If so, then look no further than the recent public discussion (dispute?) between the founders of the Signal and Matrix messaging systems, Moxie Marlinspike and Matthew Hodgson. The essence of their arguments, and I paraphrase:
- Moxie: you can’t build a private messaging system that’s competitive as a consumer app unless a single party, such as the Signal project, takes responsibility and ownership of the whole thing. Lots of privacy, but for the user it’s take it or leave it. Link to full post.
- Matthew: decentralization, on all levels including code forks and potentially insecure (non-private!) deployments, is an essential requirement to avoid single points of failure: critical people or components turning bad. Link to full post.

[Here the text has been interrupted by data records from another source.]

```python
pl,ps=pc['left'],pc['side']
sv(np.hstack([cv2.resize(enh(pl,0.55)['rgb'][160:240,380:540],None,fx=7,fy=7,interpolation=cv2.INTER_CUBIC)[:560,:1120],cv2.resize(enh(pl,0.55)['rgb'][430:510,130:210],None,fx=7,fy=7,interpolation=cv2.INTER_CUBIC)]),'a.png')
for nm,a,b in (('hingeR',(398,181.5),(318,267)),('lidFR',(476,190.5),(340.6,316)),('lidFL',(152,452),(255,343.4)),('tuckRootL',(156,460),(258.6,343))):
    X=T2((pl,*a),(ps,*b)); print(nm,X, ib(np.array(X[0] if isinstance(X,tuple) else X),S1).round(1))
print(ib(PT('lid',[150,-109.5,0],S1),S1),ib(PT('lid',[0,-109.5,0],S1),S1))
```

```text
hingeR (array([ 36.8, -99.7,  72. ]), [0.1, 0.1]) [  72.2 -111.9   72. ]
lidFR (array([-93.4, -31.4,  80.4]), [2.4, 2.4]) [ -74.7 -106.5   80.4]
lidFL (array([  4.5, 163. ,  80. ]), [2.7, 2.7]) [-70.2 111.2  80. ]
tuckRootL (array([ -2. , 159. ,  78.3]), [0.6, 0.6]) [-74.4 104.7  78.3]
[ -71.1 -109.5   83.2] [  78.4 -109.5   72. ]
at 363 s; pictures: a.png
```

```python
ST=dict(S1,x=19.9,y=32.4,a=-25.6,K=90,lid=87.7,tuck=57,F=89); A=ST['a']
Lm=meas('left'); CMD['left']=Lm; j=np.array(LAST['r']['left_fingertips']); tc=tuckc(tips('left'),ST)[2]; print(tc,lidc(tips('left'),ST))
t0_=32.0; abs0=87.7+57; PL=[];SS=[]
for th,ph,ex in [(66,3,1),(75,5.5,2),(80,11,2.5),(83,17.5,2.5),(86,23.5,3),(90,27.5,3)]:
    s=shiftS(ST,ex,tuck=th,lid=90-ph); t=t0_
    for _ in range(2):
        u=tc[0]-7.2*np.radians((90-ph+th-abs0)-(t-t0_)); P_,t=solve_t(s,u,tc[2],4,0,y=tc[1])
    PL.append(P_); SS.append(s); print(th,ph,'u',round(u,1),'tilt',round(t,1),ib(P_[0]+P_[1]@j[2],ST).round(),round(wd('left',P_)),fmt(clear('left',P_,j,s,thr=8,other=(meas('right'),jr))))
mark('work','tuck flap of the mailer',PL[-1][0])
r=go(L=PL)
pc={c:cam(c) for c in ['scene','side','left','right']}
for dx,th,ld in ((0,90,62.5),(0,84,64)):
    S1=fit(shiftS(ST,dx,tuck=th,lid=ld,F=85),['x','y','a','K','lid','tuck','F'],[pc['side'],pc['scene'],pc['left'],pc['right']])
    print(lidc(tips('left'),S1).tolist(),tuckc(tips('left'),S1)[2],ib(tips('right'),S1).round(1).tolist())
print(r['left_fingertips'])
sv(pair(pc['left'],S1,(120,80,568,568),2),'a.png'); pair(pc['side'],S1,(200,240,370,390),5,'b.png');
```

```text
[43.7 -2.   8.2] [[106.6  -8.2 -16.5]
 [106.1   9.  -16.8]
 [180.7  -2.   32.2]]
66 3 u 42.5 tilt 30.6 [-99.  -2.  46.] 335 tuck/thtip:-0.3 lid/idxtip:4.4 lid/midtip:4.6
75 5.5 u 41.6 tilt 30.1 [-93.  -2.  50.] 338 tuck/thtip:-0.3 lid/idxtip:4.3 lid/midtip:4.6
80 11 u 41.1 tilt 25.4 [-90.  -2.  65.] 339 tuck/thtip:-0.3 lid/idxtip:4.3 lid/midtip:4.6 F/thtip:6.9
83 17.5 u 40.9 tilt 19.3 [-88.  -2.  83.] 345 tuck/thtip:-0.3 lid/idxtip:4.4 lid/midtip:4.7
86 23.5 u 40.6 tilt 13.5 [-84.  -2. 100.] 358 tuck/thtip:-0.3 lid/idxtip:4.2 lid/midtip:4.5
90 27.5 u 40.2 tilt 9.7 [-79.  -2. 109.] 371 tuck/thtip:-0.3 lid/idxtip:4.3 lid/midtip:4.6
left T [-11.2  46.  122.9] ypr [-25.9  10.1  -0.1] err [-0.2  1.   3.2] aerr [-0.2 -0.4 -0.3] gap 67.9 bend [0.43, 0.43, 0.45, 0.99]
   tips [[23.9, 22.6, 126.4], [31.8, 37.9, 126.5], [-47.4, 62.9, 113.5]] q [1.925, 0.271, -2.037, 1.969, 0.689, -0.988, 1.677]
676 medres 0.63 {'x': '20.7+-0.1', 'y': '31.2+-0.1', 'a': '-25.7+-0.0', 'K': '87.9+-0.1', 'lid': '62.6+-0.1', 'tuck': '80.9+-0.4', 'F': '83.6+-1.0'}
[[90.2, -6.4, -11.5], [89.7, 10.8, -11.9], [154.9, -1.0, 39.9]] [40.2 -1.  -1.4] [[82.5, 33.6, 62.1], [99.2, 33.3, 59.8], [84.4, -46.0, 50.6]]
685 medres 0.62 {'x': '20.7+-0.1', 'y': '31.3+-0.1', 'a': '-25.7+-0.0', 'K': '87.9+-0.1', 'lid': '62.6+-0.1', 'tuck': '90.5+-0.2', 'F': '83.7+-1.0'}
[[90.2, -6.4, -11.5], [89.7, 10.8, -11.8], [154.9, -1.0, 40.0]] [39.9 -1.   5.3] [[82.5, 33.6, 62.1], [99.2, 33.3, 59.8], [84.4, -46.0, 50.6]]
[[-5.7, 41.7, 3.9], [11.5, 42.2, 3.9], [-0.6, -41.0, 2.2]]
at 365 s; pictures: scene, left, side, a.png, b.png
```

This is a high-quality conversation and we can all be very happy that it is conducted openly, and in a spirit of finding the truth. Go read both pieces, and ponder the arguments, it’s very much worth your while.
Who is right?
IMHO, both are. I don’t know whether all the the tradeoffs described are as unavoidable and unmitigatable as they are made out to be on those posts; maybe more innovation in technology and in particular governance could alleviate some of them.
However, the basic idea of a tradeoff between them, is valid. The Signal and Matrix projects make different choices on that spectrum, both for valid reasons.
If they need to do that, chances are, everybody else who cares about providing products and services with privacy and agency for the user, faces similar tradeoffs. It would serve us well to acknowledge that in every discussion on those points, and respect others who have the same goals as we do, but make different tradeoffs.
The most important point, however, is this: it shows how important it is to have both projects, or a plurality of projects addressing similar requirements but making different tradeoffs. Because that gives us, the users, you and me, the agency to make our own choices based on our own preferences. Including the choice to forego some agency in some aspects in favor of more privacy.
Which is the most important aspect of agency of them all.